One the face of it, GC’s product strategy seems to be less clear than its overall investment strategy. Some of the product vendors it is invested in are point solutions designed to address specific healthcare needs. In many cases, there are product overlaps between different companies in the GC stable.
Under normal circumstances, this would not necessarily be a problem. However, many buyers in large hospital networks in the US and UK, GC’s focus geographies, are trying to reduce the number of vendors they are using to support their IT. This is obviously bad news for point solutions vendors, and better news for the big vendors offering more rounded VBC, EHR and healthcare IT solutions portfolios. The trend of hospital IT procurement consolidating around the likes of Epic and Cerner is a threat that GC must address.
EHR and VBC vendors could hold the key for GC and its partners here. Many of these vendors have so-called ‘marketplaces’ which seek to integrate third-party point solutions into their portfolios to fill gaps in their portfolio. Often, EHR vendors use the marketplace to provide insight for their own product roadmaps. When they see a successful marketplace product, they often mimic it with their own product or buy the marketplace vendor. This is both an opportunity and threat for GC’s companies.

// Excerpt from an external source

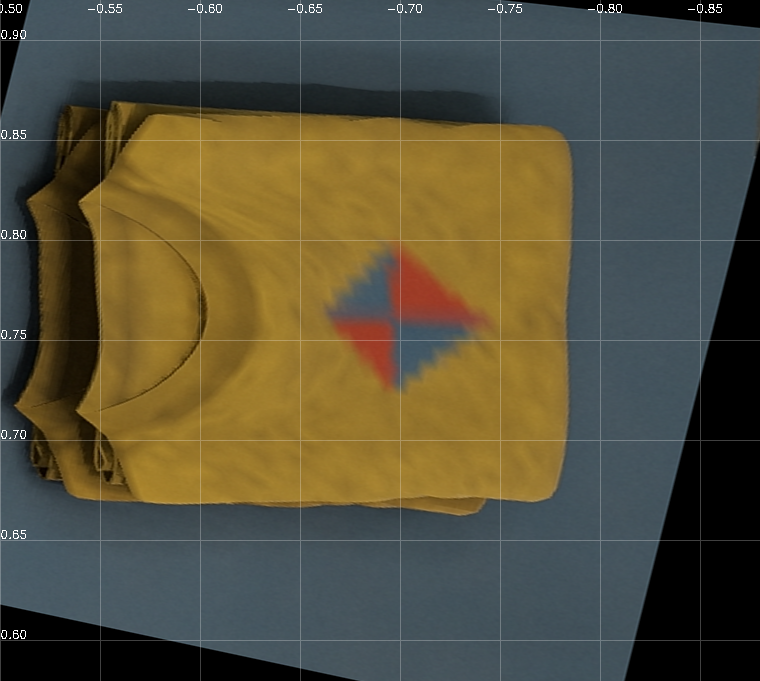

For the healthcare provider, it is simply a case of selecting the best point solution available on their healthcare IT marketplace to address a specific need. For GC’s portfolio companies, it is a case of getting listed on the marketplace as a third-party provider. This is easier said than done, but being backed by a company of GC’s weight, it should not be an insurmountable problem.
A Date with Data
Clearly, VBC is firmly in GC’s crosshairs right now and, despite the challenges it faces around product mixes and point solutions, it is ideally placed to be the digital health disruptor it aims to be.

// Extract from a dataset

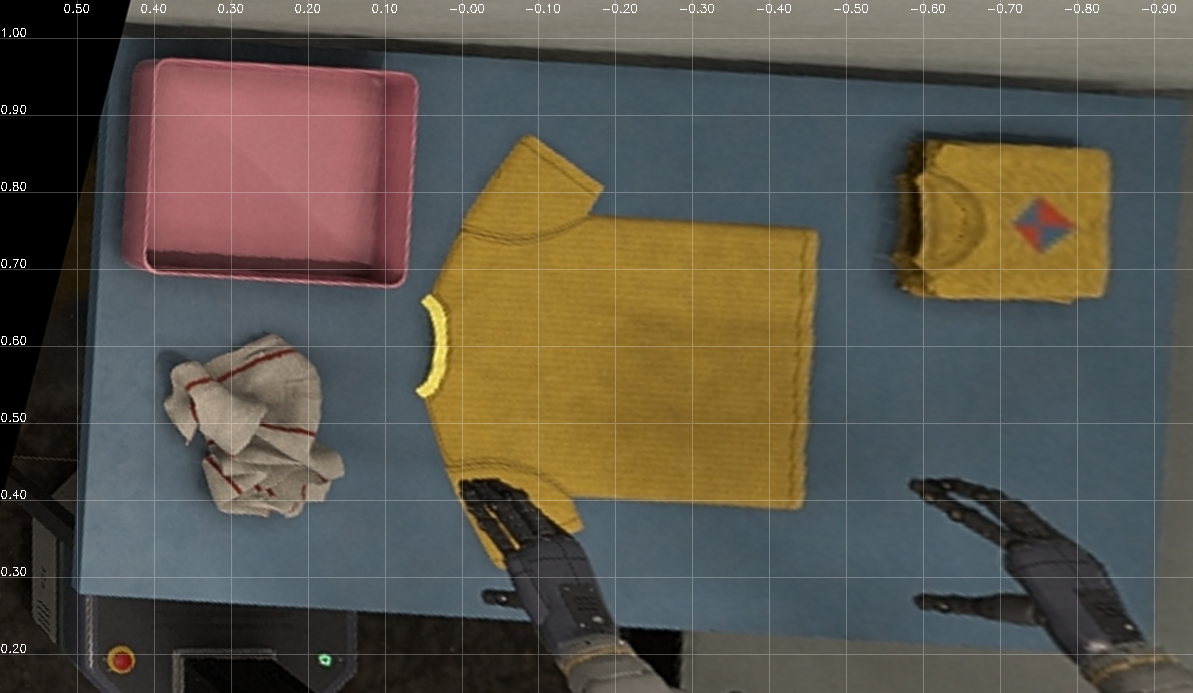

GC and its portfolio vendor partners will also be aware of the potential around the management of vendor data. We have written in a previous Insight how Oracle Cerner plans to establish a national EHR database (see Insight here). We questioned in that Insight whether the data being held in-house with EHR and VBC vendors like Oracle Cerner and Epic was, in fact, the big story here. We also questioned if the data would be better commercialised for pharma providers, lifescience companies and research organisations to support clinical trials, for example. In any case, we envisage a lot of investment coming into the data space.
The End Game
It would be remiss not to consider GC’s sincere ambitions behind the Health Assurance Fund, and the realities that, as a VC fund, it must make a return on its investments. Its ultimate strategy is therefore to scale its portfolio companies with a view to either selling them to another, larger technology vendor, or for an IPO. For most, this will not happen imminently, but GC will certainly not cling onto its portfolio companies indefinitely.
Statement of Intent
In just 18 months, GC has made an indelible mark on the wider healthcare industry. In digital health it is carving a reputation as a disruptor, influencer and enabler, and is well equipped to deal with challenges around point solutions. There is a sense that this is just the beginning of an exciting new chapter for GC’s Health Assurance Fund. In welcoming its initial 15 health system networks into the fold, GC makes another bold statement of intent. It will not be the last.